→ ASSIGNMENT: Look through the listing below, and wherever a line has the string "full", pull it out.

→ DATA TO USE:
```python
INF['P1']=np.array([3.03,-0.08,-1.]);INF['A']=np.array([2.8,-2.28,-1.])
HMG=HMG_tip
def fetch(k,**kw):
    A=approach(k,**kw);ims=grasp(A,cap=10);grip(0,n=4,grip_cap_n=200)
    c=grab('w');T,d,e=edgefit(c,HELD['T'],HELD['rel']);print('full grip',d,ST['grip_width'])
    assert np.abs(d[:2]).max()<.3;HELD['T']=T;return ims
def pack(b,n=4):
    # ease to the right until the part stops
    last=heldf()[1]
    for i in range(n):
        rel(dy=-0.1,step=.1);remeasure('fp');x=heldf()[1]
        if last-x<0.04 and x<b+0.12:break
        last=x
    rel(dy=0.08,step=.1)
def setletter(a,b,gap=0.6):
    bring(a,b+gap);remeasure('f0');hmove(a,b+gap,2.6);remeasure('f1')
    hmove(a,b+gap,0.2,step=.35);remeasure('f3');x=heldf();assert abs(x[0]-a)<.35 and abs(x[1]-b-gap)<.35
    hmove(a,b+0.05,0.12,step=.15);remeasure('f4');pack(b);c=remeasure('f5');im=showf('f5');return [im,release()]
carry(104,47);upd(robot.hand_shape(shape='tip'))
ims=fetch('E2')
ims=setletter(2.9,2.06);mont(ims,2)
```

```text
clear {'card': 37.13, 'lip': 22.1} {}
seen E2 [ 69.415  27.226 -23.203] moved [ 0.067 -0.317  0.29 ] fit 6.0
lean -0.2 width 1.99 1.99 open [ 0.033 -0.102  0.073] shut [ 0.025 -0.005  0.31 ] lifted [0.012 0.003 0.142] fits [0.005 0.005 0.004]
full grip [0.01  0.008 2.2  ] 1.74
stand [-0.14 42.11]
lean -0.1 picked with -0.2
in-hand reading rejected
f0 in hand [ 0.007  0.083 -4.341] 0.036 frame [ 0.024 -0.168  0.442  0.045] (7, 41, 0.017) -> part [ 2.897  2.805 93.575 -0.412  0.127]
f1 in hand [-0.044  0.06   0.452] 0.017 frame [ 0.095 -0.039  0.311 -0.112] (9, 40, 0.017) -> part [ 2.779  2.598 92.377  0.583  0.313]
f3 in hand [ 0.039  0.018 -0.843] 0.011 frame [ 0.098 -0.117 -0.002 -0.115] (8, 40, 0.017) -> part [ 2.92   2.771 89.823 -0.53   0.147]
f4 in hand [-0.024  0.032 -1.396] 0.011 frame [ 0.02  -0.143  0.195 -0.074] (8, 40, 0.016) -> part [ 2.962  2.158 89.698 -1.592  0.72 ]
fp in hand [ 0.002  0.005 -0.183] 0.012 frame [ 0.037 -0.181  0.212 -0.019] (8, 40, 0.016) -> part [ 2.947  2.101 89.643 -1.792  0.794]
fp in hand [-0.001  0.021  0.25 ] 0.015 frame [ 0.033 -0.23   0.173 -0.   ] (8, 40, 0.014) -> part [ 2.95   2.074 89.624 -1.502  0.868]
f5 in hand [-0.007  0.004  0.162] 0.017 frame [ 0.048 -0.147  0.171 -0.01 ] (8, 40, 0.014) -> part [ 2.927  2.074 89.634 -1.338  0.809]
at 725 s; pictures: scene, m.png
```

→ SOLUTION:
    c=grab('w');T,d,e=edgefit(c,HELD['T'],HELD['rel']);print('full grip',d,ST['grip_width'])
full grip [0.01  0.008 2.2  ] 1.74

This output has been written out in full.